Not at all. Nothing as benign as even poopy diapers.
There has been a fair bit of controversy between the railways, the federal government and local communities regarding disclosure of exactly what is on the trains rolling through towns and cities. The railways would prefer to provide that information once a year in a document that the local communities would keep confidential. Communities would know what has been moved through their town in the last year, but the residents of the town would not. The Feds and Communities have asked for a more realistic update on the contents of the trains and the railways seem to be bending, but once again do not want to have that information released to the general public.
Hey Mr. Railway CEO, it’s not really that confidential. Anyone who wants to take the time can sit beside the railway track and count the cars going by and mark down the content of the hazardous cars. That’s because all hazardous railcars are required to carry labels with the appropriate UN or NA Code. Those numbers in the diamonds (actually squares rotated 45 degrees) that you see on tanker cars and some tanker trucks on the highways, they tell you what’s inside. Sort of like the ‘Baby Onboard’ sign some parents hang in the back window of their car.

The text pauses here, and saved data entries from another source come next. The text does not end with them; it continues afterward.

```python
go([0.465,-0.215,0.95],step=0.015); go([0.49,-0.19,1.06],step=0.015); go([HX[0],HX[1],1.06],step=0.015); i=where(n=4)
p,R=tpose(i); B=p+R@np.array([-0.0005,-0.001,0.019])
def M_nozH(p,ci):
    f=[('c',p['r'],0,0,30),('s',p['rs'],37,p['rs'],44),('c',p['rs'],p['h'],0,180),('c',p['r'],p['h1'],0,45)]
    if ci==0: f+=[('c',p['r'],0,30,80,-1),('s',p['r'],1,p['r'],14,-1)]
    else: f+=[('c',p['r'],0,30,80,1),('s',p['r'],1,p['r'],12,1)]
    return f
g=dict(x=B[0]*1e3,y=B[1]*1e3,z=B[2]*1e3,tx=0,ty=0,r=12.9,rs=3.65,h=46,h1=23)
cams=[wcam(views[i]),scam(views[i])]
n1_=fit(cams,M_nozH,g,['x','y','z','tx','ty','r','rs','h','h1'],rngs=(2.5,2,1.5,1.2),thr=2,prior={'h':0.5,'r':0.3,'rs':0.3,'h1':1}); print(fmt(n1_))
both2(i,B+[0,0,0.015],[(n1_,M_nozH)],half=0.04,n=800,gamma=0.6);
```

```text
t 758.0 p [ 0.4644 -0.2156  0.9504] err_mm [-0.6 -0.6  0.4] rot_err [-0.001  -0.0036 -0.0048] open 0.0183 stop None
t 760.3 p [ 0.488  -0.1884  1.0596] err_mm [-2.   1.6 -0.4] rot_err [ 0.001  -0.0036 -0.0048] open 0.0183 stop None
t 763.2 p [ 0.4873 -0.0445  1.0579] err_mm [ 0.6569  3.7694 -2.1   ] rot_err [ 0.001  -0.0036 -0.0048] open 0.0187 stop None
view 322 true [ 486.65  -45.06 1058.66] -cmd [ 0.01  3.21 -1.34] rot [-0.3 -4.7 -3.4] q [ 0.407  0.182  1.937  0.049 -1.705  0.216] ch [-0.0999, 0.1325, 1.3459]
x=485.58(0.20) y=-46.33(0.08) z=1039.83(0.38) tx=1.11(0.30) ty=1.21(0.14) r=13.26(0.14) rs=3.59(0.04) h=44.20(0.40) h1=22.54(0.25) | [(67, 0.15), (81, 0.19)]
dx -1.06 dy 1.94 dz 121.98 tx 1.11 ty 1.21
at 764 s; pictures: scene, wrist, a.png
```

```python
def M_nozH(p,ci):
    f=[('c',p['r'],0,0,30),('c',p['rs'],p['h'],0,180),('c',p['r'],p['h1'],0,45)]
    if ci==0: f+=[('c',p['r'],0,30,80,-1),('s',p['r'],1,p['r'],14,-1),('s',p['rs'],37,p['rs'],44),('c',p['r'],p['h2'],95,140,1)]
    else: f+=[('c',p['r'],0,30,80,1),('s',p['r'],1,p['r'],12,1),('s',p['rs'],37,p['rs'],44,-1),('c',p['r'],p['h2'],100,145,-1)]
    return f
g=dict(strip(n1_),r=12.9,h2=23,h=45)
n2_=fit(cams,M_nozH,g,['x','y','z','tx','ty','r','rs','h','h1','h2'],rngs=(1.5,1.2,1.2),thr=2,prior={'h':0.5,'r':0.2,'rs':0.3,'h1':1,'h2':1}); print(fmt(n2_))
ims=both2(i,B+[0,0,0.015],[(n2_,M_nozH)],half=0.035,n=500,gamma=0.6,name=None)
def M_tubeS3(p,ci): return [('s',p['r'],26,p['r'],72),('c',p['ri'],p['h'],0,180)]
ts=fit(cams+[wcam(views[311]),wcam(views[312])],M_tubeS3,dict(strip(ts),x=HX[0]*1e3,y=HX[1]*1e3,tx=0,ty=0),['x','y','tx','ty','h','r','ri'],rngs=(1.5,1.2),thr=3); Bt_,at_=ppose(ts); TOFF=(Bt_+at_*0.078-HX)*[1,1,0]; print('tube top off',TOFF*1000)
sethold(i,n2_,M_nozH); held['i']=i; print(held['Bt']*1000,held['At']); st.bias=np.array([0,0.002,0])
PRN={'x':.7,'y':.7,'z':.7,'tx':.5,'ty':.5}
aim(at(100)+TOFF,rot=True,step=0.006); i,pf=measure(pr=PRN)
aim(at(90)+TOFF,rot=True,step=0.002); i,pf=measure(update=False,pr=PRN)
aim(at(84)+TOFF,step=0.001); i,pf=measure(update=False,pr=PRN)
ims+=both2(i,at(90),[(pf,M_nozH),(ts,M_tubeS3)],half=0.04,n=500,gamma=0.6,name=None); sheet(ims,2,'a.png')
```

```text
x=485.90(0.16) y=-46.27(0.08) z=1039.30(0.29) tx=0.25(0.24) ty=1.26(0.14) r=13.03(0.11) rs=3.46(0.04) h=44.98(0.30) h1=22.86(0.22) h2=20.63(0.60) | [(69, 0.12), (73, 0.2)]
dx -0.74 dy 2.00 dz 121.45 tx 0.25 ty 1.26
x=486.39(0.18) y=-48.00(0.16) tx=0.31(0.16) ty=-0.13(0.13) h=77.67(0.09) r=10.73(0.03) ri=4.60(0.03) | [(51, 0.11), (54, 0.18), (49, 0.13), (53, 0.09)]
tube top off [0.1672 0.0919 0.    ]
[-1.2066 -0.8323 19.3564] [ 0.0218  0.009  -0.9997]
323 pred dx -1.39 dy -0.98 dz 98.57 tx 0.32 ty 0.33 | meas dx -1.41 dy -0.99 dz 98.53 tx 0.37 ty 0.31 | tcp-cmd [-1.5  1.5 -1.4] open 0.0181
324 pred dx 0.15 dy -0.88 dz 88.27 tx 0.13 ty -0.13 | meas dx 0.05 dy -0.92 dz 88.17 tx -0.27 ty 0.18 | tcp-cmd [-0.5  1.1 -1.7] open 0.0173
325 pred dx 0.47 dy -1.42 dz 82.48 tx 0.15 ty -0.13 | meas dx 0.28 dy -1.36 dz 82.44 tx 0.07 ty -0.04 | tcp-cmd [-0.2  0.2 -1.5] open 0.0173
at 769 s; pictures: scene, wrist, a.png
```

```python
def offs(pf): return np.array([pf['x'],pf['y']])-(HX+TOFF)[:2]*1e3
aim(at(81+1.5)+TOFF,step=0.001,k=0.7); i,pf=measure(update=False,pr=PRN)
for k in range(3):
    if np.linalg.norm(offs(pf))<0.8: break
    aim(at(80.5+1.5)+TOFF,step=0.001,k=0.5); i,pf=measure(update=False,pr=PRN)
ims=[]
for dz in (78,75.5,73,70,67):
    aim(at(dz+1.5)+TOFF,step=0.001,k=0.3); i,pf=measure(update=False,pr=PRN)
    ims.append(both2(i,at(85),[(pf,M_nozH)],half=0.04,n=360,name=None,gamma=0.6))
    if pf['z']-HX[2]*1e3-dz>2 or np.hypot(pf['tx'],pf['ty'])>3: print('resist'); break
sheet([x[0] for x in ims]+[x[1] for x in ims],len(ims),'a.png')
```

So, what’s rolling through Parry Sound? Besides grain cars, containers and automobile carriers there is some interesting and pretty nasty stuff. According to a very informal audit of what’s rolling behind my property (the CN line) this is what I’ve seen so far. This table lists the UN hazard code and the corresponding contents.
This is a very informal list of rail cars I have seen while outside and in a position to read the hazard codes. I may take some time and sit by the track (always on non-railway property of course) and see what other ‘numbers’ ‘roll by’.
The largest number of hazardous cars are 1267’s and 1268’s, with a significant number of 1075’s. One train had more than a hundred 1267 and 1268 cars strung together, crude oil and distillates, doubtless Bakken oil. I’ll offer an analysis on the energy implication of these tankers in a future post that will help explain the devastation seen in Lac-Megantic near future.
What about the northbound line that crosses the Seguin River over the CP trestle? I don’t have numbers for them but expect the tankers will primarily consist of processed chemicals heading back from the eastern refiners and chemical plants. I’ll see if I can get some numbers and pass them on in a future post. I guess the ideal spot to spend a day would be where the two tracks cross Isabella Street. You can watch them coming and going. I estimate that we have about 35 trains a day passing through Parry Sound heading north or south.
The refusal of the railways to release information on the hazardous materials they are transporting is consistent with their habit of hiding and obfuscating information. Are they lazy or just afraid of the public knowing what is being transported through their communities? Some analysts suggest it might be related to competitive concerns. Not likely, any of the rail companies could easily monitor the detailed activity of their competitors with a video camera. No, they just don’t want you to know what’s rolling through our downtown (you might be worried). But if we really want to know what’s going on it’s as simple as looking out our window and keeping track of things.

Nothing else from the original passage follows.